Twice he had come close to making it abroad. His grandfather, a professor of linguistics, had promised to take him to a conference in Europe. But then the old man died. A friend of Arvind’s had even got as far as the University of California. But no sooner had he arrived than his father died. Two hours later, his mother died. That was the end of his California studies.

Arvind’s plight was hardly unique, of course; I had met scores of Arvinds in Indonesia and Nepal and China and, most heartrending of all, in every closed country from Burma to Cuba to Nicaragua. The inconsistencies of this longing in a country full of nationalism had been explored by Satyajit Ray in
The Home and the World
in which the hero of the Swadeshi movement, aiming to eliminate all foreign goods, smokes only foreign cigarettes and travels only first-class. That too, however, was hardly unique: the anti-Western dictators of African countries (followers of that great non-Westerner Karl Marx) proverbially drove Mercedeses, while President Sukarno, to name just one, had turned his back on the West in a fit of nationalism and decided to make Jakarta a great modern metropolis—by stocking it with Western hotels and conveniences. In a movie like
Mard
, the cry of patriotism was a great rabble-rouser; but the great audience-pleaser was still the parade of foreign goods. Evil
was foreign, and so too was the good life. That was a contradiction common to just about every developing country.

What did seem unique in the Indian regard of things Western, though, was its divided loyalties toward different kinds of West. For much of the world, India remained the greatest symbol of the British Empire. Yet modern India, especially under Rajiv, was hell-bent on following the way of the future, generally considered to be the American way.

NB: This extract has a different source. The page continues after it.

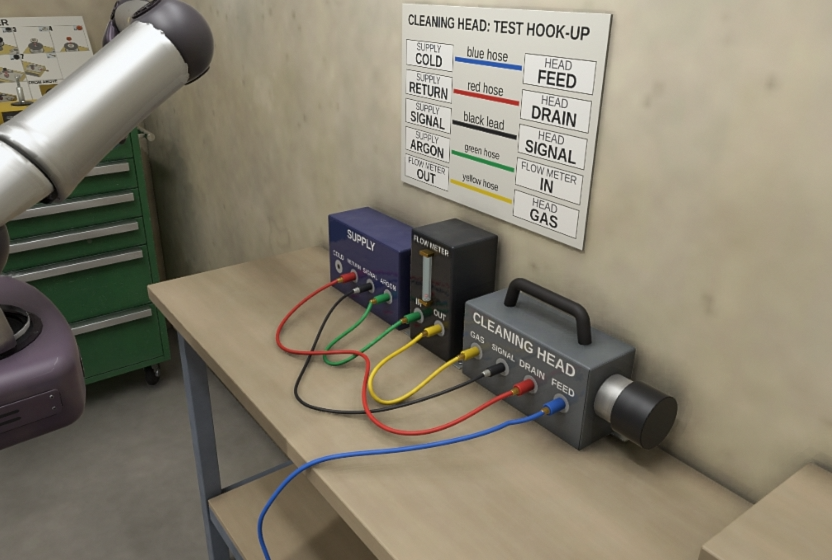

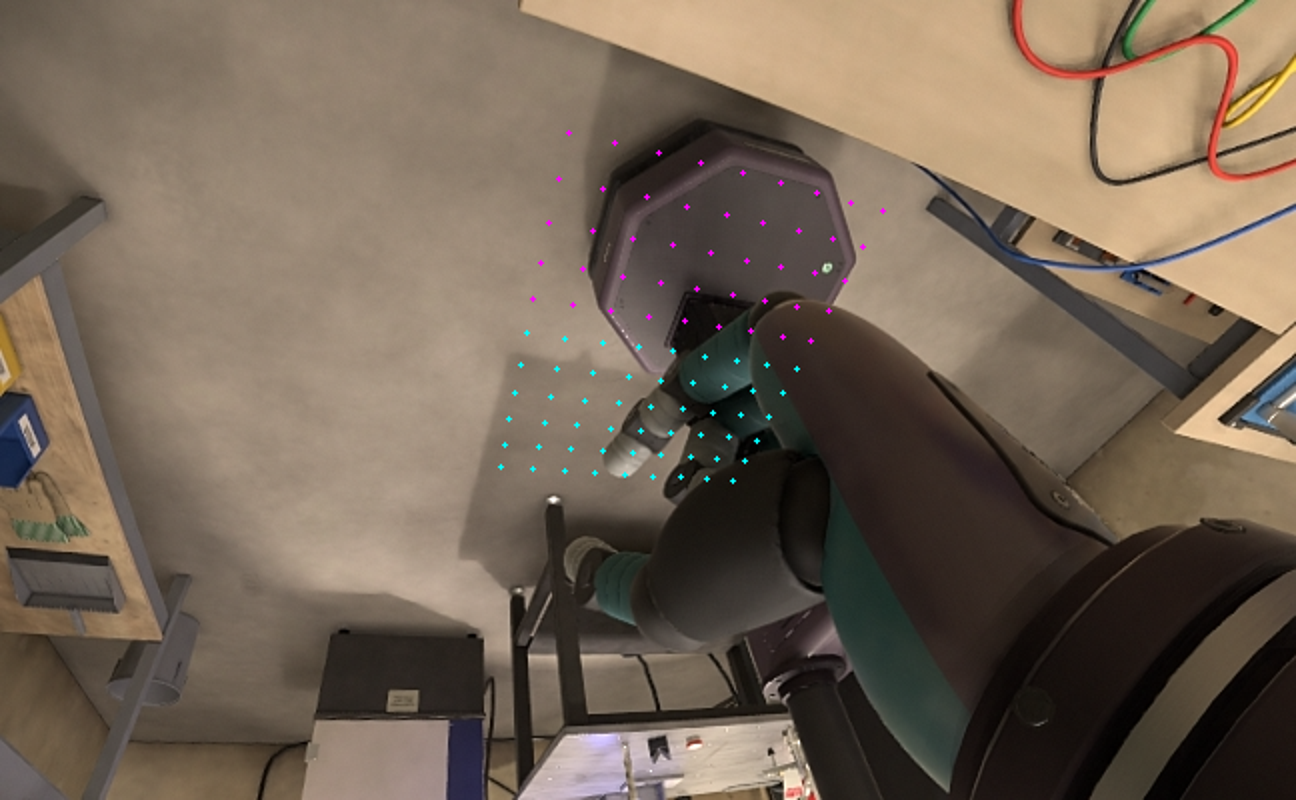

More even than Hong Kong, therefore, India, great amalgam of a hundred races and religions, was torn not just between tradition and modernity, but, more specifically, between the British and the American Empires. To paraphrase one of the country’s most-quoted heroes, Matthew Arnold, India was caught between two worlds, one dying, the other struggling to be born.

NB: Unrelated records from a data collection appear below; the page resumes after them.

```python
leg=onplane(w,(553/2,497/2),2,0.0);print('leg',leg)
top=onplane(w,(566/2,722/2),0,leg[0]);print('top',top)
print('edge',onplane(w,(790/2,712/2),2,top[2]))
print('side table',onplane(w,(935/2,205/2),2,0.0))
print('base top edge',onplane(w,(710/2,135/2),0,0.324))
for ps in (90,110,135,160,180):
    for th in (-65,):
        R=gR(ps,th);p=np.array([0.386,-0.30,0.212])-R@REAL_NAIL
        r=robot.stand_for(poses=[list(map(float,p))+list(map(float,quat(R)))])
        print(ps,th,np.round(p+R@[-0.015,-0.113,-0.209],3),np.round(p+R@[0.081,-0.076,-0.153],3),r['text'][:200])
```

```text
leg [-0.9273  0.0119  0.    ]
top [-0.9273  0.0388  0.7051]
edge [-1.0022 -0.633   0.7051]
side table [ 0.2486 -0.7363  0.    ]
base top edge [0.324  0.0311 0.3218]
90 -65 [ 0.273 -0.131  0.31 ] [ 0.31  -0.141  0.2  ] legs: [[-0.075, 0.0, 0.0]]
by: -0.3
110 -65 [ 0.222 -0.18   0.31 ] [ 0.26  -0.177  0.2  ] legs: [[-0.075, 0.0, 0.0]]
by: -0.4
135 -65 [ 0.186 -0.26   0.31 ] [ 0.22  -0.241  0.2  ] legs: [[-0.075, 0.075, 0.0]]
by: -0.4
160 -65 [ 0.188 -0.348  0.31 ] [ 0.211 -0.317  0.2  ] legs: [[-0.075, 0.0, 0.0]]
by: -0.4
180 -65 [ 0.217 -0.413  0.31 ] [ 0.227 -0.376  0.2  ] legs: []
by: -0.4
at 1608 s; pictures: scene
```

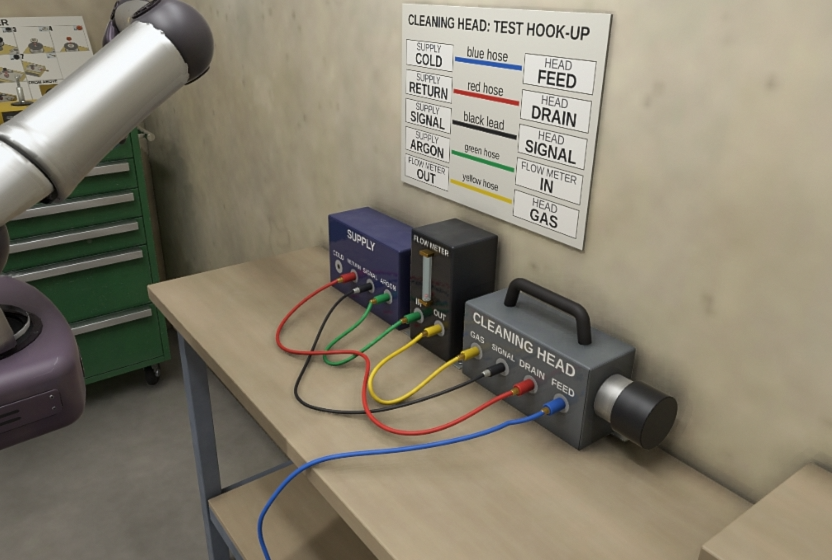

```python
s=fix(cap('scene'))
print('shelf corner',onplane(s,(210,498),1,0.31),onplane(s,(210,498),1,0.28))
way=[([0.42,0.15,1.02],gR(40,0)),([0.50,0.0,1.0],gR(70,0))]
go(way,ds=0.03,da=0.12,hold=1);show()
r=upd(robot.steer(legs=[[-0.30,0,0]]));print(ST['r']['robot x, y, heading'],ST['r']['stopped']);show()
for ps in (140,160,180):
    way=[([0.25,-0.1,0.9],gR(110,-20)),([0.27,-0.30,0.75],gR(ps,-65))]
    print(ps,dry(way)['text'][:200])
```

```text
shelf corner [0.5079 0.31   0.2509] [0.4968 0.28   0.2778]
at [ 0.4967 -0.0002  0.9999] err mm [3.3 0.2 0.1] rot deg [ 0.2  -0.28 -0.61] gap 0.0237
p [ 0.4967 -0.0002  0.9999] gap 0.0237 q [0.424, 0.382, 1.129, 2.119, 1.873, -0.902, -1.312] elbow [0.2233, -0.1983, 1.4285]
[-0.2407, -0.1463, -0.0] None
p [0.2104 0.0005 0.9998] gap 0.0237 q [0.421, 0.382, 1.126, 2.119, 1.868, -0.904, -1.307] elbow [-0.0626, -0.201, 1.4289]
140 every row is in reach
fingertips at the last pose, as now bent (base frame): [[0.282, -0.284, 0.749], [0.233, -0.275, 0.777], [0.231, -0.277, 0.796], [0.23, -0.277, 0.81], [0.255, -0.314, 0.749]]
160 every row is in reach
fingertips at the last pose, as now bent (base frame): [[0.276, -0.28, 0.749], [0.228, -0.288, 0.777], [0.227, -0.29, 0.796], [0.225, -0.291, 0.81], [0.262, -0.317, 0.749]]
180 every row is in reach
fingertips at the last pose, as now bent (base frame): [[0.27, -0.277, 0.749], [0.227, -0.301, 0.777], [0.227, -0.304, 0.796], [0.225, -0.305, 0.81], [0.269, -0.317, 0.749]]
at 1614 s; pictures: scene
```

This strange sense of divided loyalty informed every aspect of middle-class city life. My college-age cousins spent much of their time trying to get hold of records by Bob Dylan, Don McLean and Simon and Garfunkel; yet when it came to reading, they clearly felt most comfortable with P. G. Wodehouse and C. P. Snow. The central monuments of downtown Bombay were still unofficially known by their upstanding imperial names (Crawford Market, Flora Fountain, Victoria Terminus), though increasingly they were being besieged by Waikiki fast-food joints and Pac-Man restaurants. The streets of Bombay were, in fact, a chaos of mixed origins and competing influences—over here Caesars Palace and the Hollywood shop and a sign for mango juice in a “freaked-out box,” over there Lady Diana Tailors, the Jolly Stores (serving “lovely pop-ice”), Textoriums galore and, most dignified of all, the Nota Bene “Cleaners of Distinction.” Some of the pop-cultural artifacts, of course, were British—the Beatles and Wimpy Bars were popular too. But even they were British borrowings, after a fashion, from American models. America might represent riches, glitz and success, but Britain still had the monopoly on sophistication and class. People spoke of getting a few bucks to buy some fags.

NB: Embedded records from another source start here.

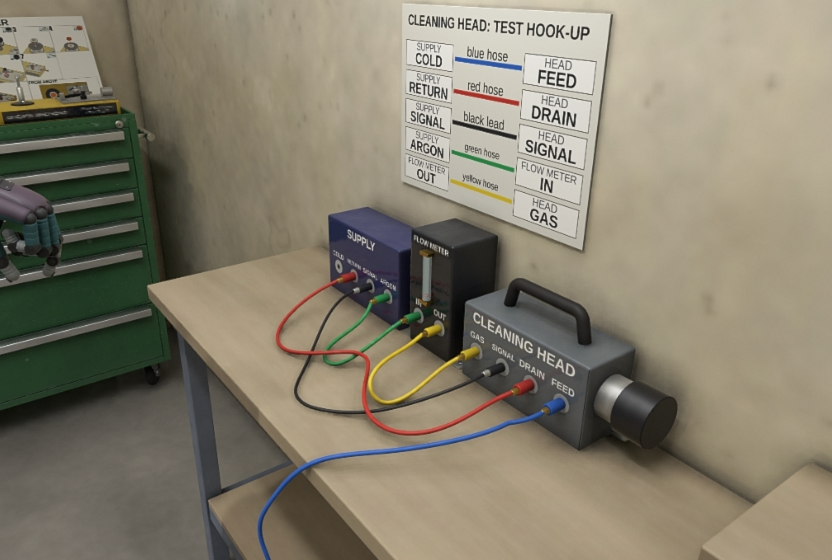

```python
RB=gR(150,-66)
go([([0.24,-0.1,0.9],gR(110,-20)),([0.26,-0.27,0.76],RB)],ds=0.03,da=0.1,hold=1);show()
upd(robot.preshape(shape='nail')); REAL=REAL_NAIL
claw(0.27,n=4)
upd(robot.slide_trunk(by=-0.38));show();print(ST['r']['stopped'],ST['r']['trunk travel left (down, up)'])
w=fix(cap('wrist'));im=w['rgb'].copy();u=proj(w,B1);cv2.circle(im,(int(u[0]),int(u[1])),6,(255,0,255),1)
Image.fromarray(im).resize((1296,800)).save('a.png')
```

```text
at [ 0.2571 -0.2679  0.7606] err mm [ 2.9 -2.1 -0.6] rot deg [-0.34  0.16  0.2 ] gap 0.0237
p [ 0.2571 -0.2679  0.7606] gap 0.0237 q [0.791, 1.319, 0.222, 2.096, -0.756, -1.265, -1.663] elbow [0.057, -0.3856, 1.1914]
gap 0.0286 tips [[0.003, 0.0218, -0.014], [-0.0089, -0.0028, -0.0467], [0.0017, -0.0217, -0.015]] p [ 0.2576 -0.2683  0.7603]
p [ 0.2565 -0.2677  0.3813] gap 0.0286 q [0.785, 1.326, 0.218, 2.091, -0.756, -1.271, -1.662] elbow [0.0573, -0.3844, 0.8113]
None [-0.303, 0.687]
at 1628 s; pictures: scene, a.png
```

I spent only a week in India in 1984, but more than once in that time, I was asked whether it was true that Gary Coleman was dead
(Different Strokes
and
Here’s Lucy
were the only foreign shows on Indian television at the time). That same week, however, a lady in Ahmedabad shyly approached me for information
on a different kind of West. “Do they say still in England Old chap’ and ‘old man’?” she asked. The question was not for her, she quickly added, but for a fifteen-year-old boy of her acquaintance who was determined to get his British manners exactly right.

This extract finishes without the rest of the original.